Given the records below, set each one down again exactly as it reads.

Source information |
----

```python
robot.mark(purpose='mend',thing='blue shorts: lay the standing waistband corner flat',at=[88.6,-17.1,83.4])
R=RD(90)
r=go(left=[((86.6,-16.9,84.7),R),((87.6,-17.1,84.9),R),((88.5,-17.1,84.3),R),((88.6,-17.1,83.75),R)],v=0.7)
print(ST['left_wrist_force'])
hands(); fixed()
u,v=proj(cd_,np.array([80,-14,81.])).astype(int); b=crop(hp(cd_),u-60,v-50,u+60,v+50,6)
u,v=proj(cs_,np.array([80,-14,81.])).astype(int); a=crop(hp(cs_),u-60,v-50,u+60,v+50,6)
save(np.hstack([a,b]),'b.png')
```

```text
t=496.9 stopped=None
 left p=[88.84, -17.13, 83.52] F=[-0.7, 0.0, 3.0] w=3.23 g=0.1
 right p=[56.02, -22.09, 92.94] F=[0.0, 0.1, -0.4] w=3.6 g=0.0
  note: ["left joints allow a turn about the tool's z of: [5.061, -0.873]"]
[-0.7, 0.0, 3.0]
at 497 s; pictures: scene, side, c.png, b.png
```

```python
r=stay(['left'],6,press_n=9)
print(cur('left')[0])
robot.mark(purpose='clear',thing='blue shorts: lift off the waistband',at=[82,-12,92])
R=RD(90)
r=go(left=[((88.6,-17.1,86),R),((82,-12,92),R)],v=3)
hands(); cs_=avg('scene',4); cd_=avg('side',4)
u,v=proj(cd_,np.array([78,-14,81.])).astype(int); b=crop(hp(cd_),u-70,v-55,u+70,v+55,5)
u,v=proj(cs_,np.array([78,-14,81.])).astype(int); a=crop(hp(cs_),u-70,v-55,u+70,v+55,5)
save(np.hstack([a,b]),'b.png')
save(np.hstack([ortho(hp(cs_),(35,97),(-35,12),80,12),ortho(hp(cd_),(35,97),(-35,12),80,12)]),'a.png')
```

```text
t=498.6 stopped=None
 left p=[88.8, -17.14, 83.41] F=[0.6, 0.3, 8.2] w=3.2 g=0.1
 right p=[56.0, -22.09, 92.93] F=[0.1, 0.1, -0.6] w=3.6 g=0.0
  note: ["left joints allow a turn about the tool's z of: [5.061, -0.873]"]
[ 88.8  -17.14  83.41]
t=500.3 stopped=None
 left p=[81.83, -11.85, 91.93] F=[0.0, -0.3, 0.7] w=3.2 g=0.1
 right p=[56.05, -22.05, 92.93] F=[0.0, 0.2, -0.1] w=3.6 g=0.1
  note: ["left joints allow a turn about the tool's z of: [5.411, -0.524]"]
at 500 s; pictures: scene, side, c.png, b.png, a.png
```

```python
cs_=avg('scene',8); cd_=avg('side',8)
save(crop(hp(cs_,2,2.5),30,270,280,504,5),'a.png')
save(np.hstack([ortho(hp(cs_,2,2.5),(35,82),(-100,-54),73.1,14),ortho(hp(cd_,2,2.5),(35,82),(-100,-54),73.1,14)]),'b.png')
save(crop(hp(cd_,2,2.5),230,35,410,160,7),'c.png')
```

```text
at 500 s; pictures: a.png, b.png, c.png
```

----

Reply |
```python
robot.mark(purpose='mend',thing='blue shorts: lay the standing waistband corner flat',at=[88.6,-17.1,83.4])
R=RD(90)
r=go(left=[((86.6,-16.9,84.7),R),((87.6,-17.1,84.9),R),((88.5,-17.1,84.3),R),((88.6,-17.1,83.75),R)],v=0.7)
print(ST['left_wrist_force'])
hands(); fixed()
u,v=proj(cd_,np.array([80,-14,81.])).astype(int); b=crop(hp(cd_),u-60,v-50,u+60,v+50,6)
u,v=proj(cs_,np.array([80,-14,81.])).astype(int); a=crop(hp(cs_),u-60,v-50,u+60,v+50,6)
save(np.hstack([a,b]),'b.png')
```

```text
t=496.9 stopped=None
 left p=[88.84, -17.13, 83.52] F=[-0.7, 0.0, 3.0] w=3.23 g=0.1
 right p=[56.02, -22.09, 92.94] F=[0.0, 0.1, -0.4] w=3.6 g=0.0
  note: ["left joints allow a turn about the tool's z of: [5.061, -0.873]"]
[-0.7, 0.0, 3.0]
at 497 s; pictures: scene, side, c.png, b.png
```

```python
r=stay(['left'],6,press_n=9)
print(cur('left')[0])
robot.mark(purpose='clear',thing='blue shorts: lift off the waistband',at=[82,-12,92])
R=RD(90)
r=go(left=[((88.6,-17.1,86),R),((82,-12,92),R)],v=3)
hands(); cs_=avg('scene',4); cd_=avg('side',4)
u,v=proj(cd_,np.array([78,-14,81.])).astype(int); b=crop(hp(cd_),u-70,v-55,u+70,v+55,5)
u,v=proj(cs_,np.array([78,-14,81.])).astype(int); a=crop(hp(cs_),u-70,v-55,u+70,v+55,5)
save(np.hstack([a,b]),'b.png')
save(np.hstack([ortho(hp(cs_),(35,97),(-35,12),80,12),ortho(hp(cd_),(35,97),(-35,12),80,12)]),'a.png')
```

```text
t=498.6 stopped=None
 left p=[88.8, -17.14, 83.41] F=[0.6, 0.3, 8.2] w=3.2 g=0.1
 right p=[56.0, -22.09, 92.93] F=[0.1, 0.1, -0.6] w=3.6 g=0.0
  note: ["left joints allow a turn about the tool's z of: [5.061, -0.873]"]
[ 88.8  -17.14  83.41]
t=500.3 stopped=None
 left p=[81.83, -11.85, 91.93] F=[0.0, -0.3, 0.7] w=3.2 g=0.1
 right p=[56.05, -22.05, 92.93] F=[0.0, 0.2, -0.1] w=3.6 g=0.1
  note: ["left joints allow a turn about the tool's z of: [5.411, -0.524]"]
at 500 s; pictures: scene, side, c.png, b.png, a.png
```

```python
cs_=avg('scene',8); cd_=avg('side',8)
save(crop(hp(cs_,2,2.5),30,270,280,504,5),'a.png')
save(np.hstack([ortho(hp(cs_,2,2.5),(35,82),(-100,-54),73.1,14),ortho(hp(cd_,2,2.5),(35,82),(-100,-54),73.1,14)]),'b.png')
save(crop(hp(cd_,2,2.5),230,35,410,160,7),'c.png')
```

```text
at 500 s; pictures: a.png, b.png, c.png
```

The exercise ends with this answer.